O robô tem aproximadamente o tamanho de um selo postal. Ele ainda não foi batizado, mas suas especificações já são conhecidas. O robô consegue se mover a uma velocidade de 20 comprimentos de corpo por segundo e consegue suportar um peso de até um milhão de vezes seu próprio peso. Por exemplo, ele consegue ser pisado por um humano, que é aproximadamente 60 quilos o seu próprio peso, e depois voltar a si e continuar andando.

“A maioria dos robôs nesta pequena escala em particular são muito frágeis. Se você pisar neles, você praticamente destrói o robô. Descobrimos que, se colocarmos peso em nosso robô, ele ainda mais ou menos funcionará”, disse o engenheiro mecânico Liwei Lin, da Universidade da Califórnia, Berkeley.

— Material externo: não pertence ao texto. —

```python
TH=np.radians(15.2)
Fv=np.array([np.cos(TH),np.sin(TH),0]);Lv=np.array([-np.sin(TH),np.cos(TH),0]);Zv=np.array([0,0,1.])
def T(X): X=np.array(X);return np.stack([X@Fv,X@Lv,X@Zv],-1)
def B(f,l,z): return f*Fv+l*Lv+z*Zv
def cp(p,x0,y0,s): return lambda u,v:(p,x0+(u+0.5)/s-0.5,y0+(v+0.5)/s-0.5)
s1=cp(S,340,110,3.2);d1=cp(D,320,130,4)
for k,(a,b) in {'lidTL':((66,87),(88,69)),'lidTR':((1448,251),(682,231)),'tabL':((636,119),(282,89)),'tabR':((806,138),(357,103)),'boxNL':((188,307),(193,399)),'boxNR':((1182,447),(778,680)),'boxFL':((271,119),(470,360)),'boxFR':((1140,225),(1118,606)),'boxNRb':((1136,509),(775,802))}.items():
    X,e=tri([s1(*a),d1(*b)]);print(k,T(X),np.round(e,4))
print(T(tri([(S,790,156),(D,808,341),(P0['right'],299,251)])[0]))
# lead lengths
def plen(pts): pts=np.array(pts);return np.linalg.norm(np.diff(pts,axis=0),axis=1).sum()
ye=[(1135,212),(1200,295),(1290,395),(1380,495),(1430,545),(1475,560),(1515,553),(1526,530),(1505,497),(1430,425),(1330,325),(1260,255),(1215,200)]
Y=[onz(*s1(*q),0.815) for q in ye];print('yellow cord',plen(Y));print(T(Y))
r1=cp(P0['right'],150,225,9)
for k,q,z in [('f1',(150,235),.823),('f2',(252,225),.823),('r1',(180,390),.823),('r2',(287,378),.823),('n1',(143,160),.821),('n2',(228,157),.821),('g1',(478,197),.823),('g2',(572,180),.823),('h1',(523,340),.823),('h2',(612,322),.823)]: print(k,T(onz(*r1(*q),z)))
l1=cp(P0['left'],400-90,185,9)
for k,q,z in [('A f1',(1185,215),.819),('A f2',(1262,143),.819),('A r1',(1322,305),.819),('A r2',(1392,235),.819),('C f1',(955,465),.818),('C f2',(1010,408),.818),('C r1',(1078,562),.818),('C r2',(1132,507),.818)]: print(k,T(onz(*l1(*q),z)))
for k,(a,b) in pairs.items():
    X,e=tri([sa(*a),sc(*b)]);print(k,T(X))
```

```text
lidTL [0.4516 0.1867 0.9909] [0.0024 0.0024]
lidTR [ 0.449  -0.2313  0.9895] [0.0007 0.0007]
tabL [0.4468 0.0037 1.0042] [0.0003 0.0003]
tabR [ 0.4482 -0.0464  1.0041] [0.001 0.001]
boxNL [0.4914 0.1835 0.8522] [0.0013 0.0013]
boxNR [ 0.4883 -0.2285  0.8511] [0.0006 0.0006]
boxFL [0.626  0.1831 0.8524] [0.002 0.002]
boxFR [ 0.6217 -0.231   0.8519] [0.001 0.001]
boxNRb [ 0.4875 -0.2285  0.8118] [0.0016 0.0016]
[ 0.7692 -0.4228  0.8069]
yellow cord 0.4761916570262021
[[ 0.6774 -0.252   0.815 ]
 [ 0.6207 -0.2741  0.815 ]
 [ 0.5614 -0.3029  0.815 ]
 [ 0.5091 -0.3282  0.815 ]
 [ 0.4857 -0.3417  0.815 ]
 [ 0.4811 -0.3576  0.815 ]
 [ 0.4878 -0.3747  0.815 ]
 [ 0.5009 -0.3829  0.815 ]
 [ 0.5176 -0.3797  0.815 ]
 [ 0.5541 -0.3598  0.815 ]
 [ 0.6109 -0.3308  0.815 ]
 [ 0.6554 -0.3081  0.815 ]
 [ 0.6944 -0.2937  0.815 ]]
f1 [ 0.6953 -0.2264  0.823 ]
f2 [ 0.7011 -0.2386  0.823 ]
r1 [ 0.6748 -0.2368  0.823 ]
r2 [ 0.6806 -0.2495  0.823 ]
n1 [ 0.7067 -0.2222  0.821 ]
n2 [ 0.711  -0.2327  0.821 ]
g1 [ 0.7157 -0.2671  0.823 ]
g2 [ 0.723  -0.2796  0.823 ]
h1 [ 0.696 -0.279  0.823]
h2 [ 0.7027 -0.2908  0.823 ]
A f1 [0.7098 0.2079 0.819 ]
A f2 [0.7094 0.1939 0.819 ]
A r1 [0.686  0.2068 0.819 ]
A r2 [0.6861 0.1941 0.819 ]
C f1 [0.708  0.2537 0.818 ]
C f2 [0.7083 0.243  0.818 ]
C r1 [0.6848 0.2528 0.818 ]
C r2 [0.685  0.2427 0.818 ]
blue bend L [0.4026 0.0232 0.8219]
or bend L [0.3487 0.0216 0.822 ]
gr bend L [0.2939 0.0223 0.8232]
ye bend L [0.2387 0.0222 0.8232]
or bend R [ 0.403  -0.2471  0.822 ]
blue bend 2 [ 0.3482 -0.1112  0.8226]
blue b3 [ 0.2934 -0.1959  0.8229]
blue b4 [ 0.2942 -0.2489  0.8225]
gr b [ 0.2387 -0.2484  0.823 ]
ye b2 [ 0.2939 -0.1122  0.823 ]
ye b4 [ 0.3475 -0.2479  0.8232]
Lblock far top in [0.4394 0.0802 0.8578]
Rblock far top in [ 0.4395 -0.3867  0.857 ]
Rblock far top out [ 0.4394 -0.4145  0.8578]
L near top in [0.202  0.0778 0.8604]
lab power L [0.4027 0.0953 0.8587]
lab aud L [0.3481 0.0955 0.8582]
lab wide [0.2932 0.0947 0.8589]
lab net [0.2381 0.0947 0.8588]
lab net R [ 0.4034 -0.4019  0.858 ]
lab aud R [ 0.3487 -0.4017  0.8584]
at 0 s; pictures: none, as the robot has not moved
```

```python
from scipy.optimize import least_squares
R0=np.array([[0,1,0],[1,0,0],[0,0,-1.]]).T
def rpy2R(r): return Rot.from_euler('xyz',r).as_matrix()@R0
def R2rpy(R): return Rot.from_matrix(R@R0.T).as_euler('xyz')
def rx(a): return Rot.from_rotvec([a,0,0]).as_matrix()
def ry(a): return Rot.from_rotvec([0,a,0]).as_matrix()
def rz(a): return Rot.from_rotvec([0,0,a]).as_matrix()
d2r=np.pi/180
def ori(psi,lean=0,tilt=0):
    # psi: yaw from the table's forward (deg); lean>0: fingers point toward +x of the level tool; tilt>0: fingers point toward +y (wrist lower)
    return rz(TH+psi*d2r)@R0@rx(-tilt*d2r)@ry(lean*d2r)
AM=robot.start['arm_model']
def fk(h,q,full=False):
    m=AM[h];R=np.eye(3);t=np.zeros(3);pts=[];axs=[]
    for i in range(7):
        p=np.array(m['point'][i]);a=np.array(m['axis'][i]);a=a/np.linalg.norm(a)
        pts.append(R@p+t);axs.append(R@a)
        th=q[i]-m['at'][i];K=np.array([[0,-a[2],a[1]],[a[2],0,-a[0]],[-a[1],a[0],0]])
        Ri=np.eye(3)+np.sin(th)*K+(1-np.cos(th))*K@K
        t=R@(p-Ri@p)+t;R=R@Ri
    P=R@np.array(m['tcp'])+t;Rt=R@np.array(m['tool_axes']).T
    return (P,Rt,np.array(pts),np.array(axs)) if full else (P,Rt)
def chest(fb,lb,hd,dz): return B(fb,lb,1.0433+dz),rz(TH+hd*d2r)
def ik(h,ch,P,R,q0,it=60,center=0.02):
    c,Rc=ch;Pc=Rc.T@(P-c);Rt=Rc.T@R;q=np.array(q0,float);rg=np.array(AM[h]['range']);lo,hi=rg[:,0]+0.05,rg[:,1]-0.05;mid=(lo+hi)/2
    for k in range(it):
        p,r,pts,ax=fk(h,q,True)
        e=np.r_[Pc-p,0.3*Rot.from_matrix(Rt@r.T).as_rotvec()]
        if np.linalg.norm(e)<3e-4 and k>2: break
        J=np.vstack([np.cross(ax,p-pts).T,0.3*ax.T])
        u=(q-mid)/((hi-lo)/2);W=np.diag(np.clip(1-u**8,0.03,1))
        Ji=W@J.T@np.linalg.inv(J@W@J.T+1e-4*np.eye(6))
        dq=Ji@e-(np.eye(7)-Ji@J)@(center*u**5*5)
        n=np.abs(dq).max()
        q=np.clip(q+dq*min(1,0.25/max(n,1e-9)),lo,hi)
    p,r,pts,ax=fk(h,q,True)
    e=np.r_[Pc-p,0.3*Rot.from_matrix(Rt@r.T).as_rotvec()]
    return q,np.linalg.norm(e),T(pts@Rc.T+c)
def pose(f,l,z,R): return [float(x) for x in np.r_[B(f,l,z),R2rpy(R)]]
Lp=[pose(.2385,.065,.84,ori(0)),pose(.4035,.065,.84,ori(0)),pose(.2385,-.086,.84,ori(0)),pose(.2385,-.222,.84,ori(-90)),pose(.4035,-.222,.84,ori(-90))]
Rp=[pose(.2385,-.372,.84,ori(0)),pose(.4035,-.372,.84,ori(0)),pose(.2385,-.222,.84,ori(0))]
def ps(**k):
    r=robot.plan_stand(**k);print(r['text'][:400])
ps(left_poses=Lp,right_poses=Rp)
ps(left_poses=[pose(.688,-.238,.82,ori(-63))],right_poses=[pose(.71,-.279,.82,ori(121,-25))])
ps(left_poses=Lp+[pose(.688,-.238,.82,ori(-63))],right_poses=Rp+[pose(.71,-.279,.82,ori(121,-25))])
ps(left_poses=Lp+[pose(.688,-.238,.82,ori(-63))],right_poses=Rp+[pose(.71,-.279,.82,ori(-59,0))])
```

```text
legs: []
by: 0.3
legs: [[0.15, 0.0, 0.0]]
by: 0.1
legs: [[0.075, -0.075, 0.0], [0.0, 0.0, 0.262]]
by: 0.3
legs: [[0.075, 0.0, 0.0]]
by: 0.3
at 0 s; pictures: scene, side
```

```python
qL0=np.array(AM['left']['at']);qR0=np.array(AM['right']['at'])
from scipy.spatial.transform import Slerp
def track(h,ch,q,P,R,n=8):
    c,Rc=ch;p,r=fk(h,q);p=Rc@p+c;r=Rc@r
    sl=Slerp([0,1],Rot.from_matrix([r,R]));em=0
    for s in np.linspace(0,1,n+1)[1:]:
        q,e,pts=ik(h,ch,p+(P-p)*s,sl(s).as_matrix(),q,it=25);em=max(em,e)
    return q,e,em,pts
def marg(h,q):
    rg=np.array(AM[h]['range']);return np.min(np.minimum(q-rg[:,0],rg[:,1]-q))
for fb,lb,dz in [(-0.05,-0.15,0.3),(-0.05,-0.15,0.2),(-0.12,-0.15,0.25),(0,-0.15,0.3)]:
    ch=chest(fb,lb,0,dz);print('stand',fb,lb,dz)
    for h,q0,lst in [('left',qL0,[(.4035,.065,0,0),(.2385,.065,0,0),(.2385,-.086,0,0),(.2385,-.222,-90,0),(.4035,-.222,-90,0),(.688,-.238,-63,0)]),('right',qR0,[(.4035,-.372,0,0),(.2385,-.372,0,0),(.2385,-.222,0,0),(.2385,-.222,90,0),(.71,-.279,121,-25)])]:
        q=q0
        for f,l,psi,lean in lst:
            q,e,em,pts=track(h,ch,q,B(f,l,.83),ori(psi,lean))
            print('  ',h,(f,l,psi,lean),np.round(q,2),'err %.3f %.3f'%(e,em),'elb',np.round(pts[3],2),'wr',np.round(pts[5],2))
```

Grande parte dessa tecnologia e habilidade do robô é por conta do seu design simples. Ele é feito de uma folha fina de difluoreto de polivinilideno (PVDF), que é um material piezoelétrico que se expande e contrai com a aplicação de uma pequena corrente alternada.

Justamente essa expansão e contração que dá ao robô-barata a sua maneira de se mover. Os cientistas adicionaram uma perna dianteira e uma camada de polímero elástico ao robô e com isso conseguiram que a folha dobrasse de uma forma que o impulsionasse para frente.

Até chegar a esse robô, a equipe experimentou vários comprimentos de robô, variando de 10 a 30 milímetros, além de também terem variado a frequência e a tensão da corrente elétrica para mudar a velocidade de execução dos projetos de robô.